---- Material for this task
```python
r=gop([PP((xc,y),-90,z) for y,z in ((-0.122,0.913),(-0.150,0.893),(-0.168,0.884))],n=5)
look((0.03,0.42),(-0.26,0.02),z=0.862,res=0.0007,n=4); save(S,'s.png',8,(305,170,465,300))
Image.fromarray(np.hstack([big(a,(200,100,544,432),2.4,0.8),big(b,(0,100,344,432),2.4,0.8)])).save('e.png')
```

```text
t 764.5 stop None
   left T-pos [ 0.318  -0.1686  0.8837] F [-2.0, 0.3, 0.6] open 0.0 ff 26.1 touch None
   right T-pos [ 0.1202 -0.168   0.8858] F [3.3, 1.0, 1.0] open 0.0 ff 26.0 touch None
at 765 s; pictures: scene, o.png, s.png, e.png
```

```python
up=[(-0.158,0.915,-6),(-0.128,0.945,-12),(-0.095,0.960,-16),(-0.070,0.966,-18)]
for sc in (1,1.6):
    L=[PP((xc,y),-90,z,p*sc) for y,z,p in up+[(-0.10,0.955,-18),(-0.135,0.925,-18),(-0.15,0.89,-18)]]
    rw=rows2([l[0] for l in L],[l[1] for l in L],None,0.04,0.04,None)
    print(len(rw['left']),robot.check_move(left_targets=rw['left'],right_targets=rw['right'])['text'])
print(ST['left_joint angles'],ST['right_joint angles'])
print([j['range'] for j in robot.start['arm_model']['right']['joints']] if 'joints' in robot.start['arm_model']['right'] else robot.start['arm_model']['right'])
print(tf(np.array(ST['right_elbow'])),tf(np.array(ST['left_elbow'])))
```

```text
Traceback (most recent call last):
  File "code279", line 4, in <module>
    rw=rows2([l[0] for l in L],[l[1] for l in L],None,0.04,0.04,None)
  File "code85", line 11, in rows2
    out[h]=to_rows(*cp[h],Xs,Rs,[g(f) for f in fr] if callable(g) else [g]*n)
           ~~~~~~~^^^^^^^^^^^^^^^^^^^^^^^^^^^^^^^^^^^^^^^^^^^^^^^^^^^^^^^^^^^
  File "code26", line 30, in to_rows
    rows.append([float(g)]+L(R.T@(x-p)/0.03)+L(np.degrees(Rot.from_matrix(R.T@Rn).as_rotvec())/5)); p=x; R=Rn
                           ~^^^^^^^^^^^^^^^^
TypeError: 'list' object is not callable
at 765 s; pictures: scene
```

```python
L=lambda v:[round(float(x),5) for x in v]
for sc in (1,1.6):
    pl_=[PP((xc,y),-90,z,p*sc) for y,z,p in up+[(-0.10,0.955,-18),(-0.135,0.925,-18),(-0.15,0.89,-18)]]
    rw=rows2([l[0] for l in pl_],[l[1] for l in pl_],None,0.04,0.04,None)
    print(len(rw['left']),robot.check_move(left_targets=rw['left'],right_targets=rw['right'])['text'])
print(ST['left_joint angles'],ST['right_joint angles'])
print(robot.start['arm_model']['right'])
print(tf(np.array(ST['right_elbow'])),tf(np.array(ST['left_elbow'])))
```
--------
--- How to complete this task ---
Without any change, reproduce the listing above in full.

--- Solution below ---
```python
r=gop([PP((xc,y),-90,z) for y,z in ((-0.122,0.913),(-0.150,0.893),(-0.168,0.884))],n=5)
look((0.03,0.42),(-0.26,0.02),z=0.862,res=0.0007,n=4); save(S,'s.png',8,(305,170,465,300))
Image.fromarray(np.hstack([big(a,(200,100,544,432),2.4,0.8),big(b,(0,100,344,432),2.4,0.8)])).save('e.png')
```

```text
t 764.5 stop None
   left T-pos [ 0.318  -0.1686  0.8837] F [-2.0, 0.3, 0.6] open 0.0 ff 26.1 touch None
   right T-pos [ 0.1202 -0.168   0.8858] F [3.3, 1.0, 1.0] open 0.0 ff 26.0 touch None
at 765 s; pictures: scene, o.png, s.png, e.png
```

```python
up=[(-0.158,0.915,-6),(-0.128,0.945,-12),(-0.095,0.960,-16),(-0.070,0.966,-18)]
for sc in (1,1.6):
    L=[PP((xc,y),-90,z,p*sc) for y,z,p in up+[(-0.10,0.955,-18),(-0.135,0.925,-18),(-0.15,0.89,-18)]]
    rw=rows2([l[0] for l in L],[l[1] for l in L],None,0.04,0.04,None)
    print(len(rw['left']),robot.check_move(left_targets=rw['left'],right_targets=rw['right'])['text'])
print(ST['left_joint angles'],ST['right_joint angles'])
print([j['range'] for j in robot.start['arm_model']['right']['joints']] if 'joints' in robot.start['arm_model']['right'] else robot.start['arm_model']['right'])
print(tf(np.array(ST['right_elbow'])),tf(np.array(ST['left_elbow'])))
```

```text
Traceback (most recent call last):
  File "code279", line 4, in <module>
    rw=rows2([l[0] for l in L],[l[1] for l in L],None,0.04,0.04,None)
  File "code85", line 11, in rows2
    out[h]=to_rows(*cp[h],Xs,Rs,[g(f) for f in fr] if callable(g) else [g]*n)
           ~~~~~~~^^^^^^^^^^^^^^^^^^^^^^^^^^^^^^^^^^^^^^^^^^^^^^^^^^^^^^^^^^^
  File "code26", line 30, in to_rows
    rows.append([float(g)]+L(R.T@(x-p)/0.03)+L(np.degrees(Rot.from_matrix(R.T@Rn).as_rotvec())/5)); p=x; R=Rn
                           ~^^^^^^^^^^^^^^^^
TypeError: 'list' object is not callable
at 765 s; pictures: scene
```

```python
L=lambda v:[round(float(x),5) for x in v]
for sc in (1,1.6):
    pl_=[PP((xc,y),-90,z,p*sc) for y,z,p in up+[(-0.10,0.955,-18),(-0.135,0.925,-18),(-0.15,0.89,-18)]]
    rw=rows2([l[0] for l in pl_],[l[1] for l in pl_],None,0.04,0.04,None)
    print(len(rw['left']),robot.check_move(left_targets=rw['left'],right_targets=rw['right'])['text'])
print(ST['left_joint angles'],ST['right_joint angles'])
print(robot.start['arm_model']['right'])
print(tf(np.array(ST['right_elbow'])),tf(np.array(ST['left_elbow'])))
```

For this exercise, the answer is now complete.